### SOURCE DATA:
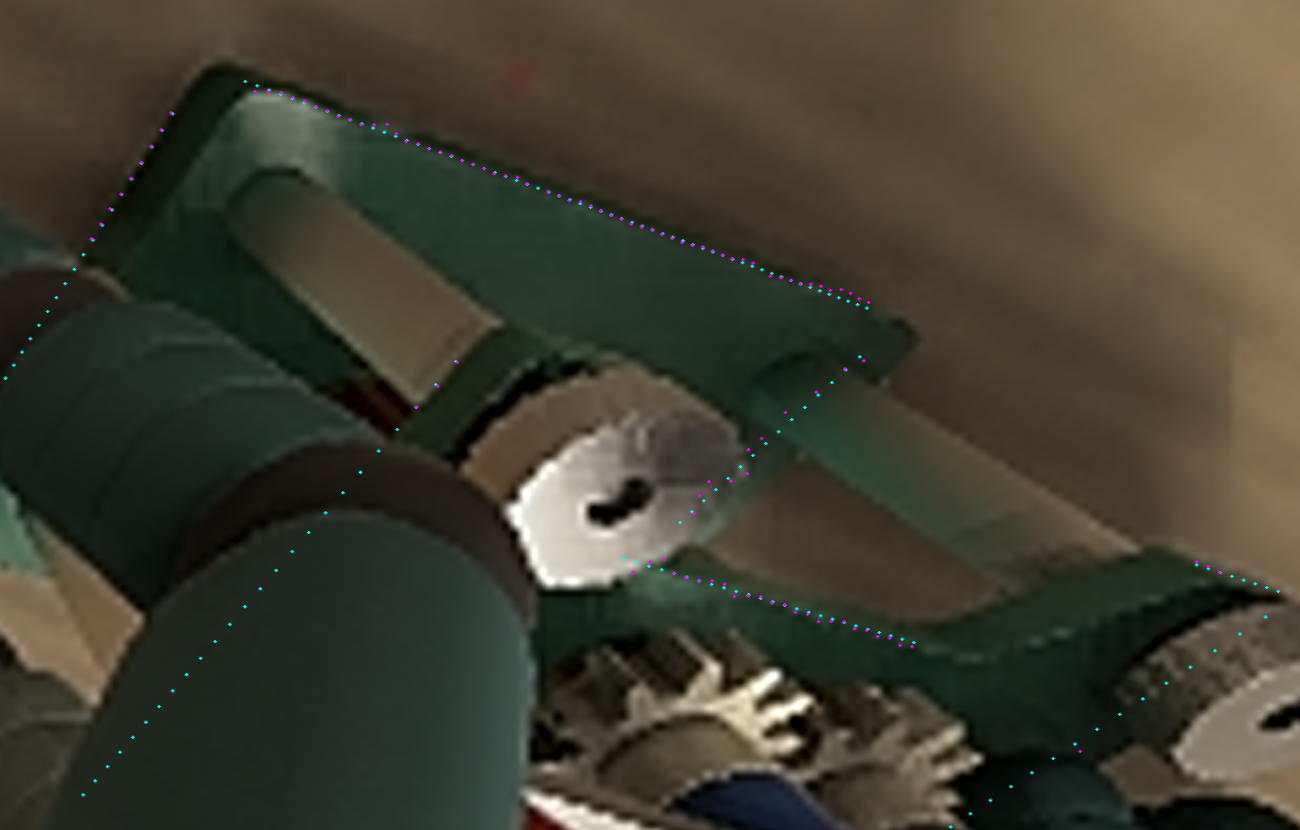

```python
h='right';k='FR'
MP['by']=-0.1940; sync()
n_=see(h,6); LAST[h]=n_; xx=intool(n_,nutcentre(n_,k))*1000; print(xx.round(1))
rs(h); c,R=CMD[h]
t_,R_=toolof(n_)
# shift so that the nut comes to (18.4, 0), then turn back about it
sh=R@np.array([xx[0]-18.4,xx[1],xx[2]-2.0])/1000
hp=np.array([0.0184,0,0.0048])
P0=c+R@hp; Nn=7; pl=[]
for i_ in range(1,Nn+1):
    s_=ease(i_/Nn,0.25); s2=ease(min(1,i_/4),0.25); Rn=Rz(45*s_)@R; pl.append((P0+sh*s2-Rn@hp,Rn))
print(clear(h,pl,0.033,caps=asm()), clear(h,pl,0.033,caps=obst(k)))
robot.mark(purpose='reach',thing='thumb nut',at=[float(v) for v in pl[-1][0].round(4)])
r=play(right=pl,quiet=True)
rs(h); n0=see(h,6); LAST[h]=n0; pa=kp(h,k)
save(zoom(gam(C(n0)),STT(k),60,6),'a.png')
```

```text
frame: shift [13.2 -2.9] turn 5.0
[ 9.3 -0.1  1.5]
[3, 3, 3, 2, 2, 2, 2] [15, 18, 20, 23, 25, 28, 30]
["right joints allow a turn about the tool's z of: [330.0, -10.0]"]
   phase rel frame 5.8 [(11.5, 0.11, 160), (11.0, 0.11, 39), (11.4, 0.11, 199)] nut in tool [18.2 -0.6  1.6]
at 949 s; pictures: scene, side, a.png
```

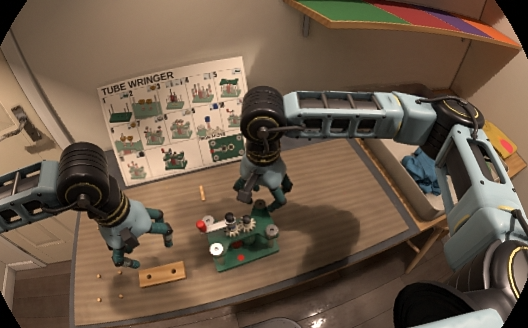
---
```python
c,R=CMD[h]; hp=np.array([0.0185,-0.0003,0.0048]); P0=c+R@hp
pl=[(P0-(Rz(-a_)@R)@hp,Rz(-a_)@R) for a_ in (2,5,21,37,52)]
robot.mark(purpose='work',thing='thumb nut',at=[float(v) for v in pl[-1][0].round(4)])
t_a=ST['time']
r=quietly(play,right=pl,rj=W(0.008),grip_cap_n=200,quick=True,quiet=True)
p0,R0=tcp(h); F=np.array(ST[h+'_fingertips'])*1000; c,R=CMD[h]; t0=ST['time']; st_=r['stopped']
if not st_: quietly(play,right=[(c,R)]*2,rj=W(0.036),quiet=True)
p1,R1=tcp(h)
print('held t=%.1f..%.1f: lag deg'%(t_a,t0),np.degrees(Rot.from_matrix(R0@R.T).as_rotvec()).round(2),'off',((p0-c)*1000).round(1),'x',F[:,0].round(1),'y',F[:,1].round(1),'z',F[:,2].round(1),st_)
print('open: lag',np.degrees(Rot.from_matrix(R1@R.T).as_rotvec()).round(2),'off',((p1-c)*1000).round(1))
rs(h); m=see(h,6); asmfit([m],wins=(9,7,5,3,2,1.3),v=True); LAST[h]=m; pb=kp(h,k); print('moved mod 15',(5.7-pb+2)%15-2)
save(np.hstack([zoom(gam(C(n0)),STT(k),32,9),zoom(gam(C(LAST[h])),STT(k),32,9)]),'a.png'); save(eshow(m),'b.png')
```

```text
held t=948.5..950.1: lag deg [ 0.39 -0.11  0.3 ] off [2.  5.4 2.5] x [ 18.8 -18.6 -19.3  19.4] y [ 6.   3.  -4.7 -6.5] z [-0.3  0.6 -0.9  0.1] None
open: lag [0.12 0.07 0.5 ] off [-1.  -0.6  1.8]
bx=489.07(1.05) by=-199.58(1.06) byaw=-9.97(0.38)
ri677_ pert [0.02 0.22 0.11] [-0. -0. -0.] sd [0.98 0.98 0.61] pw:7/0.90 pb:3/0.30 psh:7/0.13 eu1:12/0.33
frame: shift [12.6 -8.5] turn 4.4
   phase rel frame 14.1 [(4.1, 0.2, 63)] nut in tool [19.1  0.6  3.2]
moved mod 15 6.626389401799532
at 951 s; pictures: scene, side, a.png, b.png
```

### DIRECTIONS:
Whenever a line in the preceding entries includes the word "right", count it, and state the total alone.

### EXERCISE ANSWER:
5